4. Cap Maximum Retail Prices

Private hospitals charging ₹15,000 for a scan that costs them ₹3,000 is exploitation. Regulate maximum prices immediately.

5. Transparency in Costs

Every hospital should display:

  • Machine purchase cost
  • Per-scan operational cost
  • Their pricing
  • Why they’re charging what they charge

The Uncomfortable Truth

We pride ourselves on being Vishwa Guru. We dream of being a developed nation by 2047. We celebrate our GDP growth and our position as the world’s pharmacy.

But we cannot provide a basic MRI scan to our own citizens without bankrupting them.

This is not an economic issue. This is a moral failure.

Every day, thousands of Indian patients face this choice:

  • Get a scan and lose their savings
  • Skip the scan and risk their health
  • Wait months at a government hospital while their condition worsens

In the world’s fourth-largest economy, this is unacceptable. This is shameful. This is anti-India.

The Bottom Line

Until India can manufacture its own medical equipment, until every government hospital has basic diagnostic facilities, until a common citizen can get an MRI scan without selling their assets – we have failed as a nation.

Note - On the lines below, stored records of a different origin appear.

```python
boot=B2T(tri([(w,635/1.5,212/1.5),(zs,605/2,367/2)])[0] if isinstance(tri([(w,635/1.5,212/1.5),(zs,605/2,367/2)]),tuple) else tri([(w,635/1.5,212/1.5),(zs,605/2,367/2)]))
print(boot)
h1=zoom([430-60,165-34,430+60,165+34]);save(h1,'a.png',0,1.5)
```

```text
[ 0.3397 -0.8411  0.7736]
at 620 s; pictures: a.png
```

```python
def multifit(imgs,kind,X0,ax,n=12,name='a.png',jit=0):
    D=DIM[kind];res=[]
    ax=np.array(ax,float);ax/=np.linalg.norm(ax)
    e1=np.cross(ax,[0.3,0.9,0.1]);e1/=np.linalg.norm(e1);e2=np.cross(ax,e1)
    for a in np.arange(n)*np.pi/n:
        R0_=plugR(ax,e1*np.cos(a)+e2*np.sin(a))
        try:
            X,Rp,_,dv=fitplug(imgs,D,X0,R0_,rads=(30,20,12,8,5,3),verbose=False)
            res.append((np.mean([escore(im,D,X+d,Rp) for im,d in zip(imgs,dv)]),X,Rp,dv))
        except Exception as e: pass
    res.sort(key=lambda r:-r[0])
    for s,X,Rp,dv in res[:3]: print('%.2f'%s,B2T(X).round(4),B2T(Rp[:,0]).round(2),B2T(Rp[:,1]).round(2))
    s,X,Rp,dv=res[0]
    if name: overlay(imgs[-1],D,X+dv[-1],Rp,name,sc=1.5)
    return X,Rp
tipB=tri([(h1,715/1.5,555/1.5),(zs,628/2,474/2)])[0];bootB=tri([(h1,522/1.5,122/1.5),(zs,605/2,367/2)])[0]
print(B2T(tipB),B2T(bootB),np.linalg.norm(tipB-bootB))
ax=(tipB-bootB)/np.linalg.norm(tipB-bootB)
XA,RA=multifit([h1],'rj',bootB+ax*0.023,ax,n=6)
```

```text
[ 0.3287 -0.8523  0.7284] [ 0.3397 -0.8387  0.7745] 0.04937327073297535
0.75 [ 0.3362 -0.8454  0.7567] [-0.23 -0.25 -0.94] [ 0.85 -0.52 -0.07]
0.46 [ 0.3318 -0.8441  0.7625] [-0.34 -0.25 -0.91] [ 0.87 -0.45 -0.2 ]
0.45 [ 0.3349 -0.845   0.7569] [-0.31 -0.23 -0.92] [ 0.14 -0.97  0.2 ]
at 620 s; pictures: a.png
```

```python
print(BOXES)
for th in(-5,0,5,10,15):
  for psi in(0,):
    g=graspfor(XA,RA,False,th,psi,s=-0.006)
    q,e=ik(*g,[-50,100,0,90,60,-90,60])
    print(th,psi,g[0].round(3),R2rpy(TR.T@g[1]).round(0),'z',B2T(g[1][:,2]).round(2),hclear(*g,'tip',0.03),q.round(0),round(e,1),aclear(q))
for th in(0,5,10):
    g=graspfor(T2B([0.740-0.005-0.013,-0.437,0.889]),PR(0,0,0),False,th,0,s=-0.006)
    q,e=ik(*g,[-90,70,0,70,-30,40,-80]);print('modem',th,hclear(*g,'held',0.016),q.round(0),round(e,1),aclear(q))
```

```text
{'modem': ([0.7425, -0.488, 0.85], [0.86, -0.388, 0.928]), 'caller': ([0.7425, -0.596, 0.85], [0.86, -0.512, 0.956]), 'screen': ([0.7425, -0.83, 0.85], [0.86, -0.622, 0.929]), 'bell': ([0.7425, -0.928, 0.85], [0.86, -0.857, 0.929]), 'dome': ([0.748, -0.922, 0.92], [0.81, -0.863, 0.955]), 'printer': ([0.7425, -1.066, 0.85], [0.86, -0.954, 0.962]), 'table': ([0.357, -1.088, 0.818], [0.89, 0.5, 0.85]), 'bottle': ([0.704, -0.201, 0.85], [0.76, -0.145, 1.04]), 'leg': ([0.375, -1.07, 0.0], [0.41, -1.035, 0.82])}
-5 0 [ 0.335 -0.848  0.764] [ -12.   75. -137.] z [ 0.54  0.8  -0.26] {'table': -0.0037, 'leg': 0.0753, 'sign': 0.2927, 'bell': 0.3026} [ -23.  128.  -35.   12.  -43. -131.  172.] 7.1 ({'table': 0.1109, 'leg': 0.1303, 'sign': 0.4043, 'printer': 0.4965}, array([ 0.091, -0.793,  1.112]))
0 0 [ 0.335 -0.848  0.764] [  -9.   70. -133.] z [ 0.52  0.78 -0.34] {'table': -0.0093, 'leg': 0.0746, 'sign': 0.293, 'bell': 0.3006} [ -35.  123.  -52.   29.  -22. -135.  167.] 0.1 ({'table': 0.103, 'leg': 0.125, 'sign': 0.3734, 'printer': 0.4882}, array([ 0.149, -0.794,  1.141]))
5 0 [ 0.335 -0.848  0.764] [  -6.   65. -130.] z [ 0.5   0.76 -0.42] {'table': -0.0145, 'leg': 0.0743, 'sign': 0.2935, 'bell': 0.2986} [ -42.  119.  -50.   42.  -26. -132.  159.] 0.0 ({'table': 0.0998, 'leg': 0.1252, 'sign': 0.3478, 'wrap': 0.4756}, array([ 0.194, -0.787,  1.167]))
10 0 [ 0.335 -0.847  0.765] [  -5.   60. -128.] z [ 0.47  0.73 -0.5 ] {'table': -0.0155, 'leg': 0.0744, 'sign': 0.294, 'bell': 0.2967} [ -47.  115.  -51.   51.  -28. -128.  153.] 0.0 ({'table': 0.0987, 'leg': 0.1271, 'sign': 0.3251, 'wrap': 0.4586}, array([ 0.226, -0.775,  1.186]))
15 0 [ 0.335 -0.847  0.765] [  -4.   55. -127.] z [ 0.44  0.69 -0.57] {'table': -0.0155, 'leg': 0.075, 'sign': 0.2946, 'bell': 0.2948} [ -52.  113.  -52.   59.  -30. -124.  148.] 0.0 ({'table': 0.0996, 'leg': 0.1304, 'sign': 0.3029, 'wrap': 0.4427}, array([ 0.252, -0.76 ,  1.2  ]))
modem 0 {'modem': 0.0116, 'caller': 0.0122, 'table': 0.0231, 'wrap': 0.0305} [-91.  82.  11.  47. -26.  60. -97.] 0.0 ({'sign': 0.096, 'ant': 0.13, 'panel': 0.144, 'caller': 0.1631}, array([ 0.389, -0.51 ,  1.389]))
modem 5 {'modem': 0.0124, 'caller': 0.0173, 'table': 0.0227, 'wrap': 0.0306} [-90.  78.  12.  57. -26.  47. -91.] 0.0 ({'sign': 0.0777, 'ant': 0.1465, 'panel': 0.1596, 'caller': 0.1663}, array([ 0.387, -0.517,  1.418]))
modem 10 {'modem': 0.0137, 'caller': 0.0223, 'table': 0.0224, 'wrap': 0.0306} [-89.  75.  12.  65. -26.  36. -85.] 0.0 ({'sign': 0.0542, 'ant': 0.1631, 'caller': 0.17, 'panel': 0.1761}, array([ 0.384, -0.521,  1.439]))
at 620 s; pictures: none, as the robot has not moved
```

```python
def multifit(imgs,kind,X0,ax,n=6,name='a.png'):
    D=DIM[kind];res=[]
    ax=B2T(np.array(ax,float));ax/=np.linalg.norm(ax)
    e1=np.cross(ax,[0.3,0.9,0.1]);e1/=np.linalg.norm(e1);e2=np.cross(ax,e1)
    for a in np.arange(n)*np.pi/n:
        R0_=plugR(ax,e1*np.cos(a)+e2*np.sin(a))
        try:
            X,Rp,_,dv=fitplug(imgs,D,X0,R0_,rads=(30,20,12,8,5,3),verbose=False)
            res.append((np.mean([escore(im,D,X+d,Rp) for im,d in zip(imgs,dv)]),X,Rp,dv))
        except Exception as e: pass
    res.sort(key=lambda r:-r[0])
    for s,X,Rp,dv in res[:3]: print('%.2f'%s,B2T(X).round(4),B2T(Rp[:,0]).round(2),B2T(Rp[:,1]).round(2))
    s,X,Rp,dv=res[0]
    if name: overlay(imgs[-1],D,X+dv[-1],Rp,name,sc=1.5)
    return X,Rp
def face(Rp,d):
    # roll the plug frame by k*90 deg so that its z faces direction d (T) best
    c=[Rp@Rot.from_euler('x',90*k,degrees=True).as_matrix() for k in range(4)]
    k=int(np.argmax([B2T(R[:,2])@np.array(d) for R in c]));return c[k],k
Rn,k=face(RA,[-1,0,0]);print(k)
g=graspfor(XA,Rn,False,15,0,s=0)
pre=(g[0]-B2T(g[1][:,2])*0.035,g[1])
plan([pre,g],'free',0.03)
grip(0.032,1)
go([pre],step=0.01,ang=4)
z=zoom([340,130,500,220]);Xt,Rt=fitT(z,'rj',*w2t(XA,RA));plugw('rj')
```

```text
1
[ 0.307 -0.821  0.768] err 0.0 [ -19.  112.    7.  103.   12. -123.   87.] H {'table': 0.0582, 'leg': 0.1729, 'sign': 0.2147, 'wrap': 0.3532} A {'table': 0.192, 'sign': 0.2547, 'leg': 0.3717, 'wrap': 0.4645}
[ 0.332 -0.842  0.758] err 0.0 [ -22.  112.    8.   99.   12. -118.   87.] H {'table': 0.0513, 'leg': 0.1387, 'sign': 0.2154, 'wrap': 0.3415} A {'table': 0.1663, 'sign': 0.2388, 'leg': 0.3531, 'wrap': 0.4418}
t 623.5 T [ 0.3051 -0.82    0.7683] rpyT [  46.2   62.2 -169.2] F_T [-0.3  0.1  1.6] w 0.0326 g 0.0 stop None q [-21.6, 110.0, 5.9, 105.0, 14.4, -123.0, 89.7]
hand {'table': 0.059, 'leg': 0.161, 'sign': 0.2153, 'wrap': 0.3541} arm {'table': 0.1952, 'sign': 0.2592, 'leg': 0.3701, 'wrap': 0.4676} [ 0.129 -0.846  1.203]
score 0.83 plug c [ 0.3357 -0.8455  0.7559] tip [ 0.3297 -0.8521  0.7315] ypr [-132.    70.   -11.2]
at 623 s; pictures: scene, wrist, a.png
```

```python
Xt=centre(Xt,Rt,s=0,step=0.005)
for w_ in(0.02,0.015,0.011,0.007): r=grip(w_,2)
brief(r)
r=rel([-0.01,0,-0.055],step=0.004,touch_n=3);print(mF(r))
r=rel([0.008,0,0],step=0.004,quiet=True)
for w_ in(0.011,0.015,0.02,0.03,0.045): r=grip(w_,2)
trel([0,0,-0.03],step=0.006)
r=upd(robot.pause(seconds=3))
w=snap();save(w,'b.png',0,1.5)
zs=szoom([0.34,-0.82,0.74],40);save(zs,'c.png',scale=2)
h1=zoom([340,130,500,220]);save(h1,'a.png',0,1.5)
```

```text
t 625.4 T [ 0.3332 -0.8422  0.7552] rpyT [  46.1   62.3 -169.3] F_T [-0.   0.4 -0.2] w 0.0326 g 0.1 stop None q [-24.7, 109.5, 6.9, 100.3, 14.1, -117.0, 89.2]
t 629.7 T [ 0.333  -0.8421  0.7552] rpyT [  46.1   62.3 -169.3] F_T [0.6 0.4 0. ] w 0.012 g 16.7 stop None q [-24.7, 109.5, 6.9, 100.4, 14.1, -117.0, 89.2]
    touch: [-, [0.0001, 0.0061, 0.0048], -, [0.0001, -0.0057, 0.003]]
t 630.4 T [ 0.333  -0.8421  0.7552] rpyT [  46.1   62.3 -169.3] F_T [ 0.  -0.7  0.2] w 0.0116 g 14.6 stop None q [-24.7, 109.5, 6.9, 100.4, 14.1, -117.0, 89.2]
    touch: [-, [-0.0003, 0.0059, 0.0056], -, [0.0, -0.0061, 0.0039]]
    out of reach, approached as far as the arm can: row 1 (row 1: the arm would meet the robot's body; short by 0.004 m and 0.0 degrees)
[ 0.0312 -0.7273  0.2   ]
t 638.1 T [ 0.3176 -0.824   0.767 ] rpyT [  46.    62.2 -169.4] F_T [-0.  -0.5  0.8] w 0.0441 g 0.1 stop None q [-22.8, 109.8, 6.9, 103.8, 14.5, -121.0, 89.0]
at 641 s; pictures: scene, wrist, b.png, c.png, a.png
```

Our rules are protecting profits, not patients. Our policies are enriching importers and private hospitals while crushing ordinary Indians under medical debt.

It’s time to call this what it is: A national scandal. A healthcare betrayal. An anti-India system that must change NOW.


How long will we wait? How many more families will be destroyed by medical expenses? How many more patients will die because they couldn’t afford a simple scan?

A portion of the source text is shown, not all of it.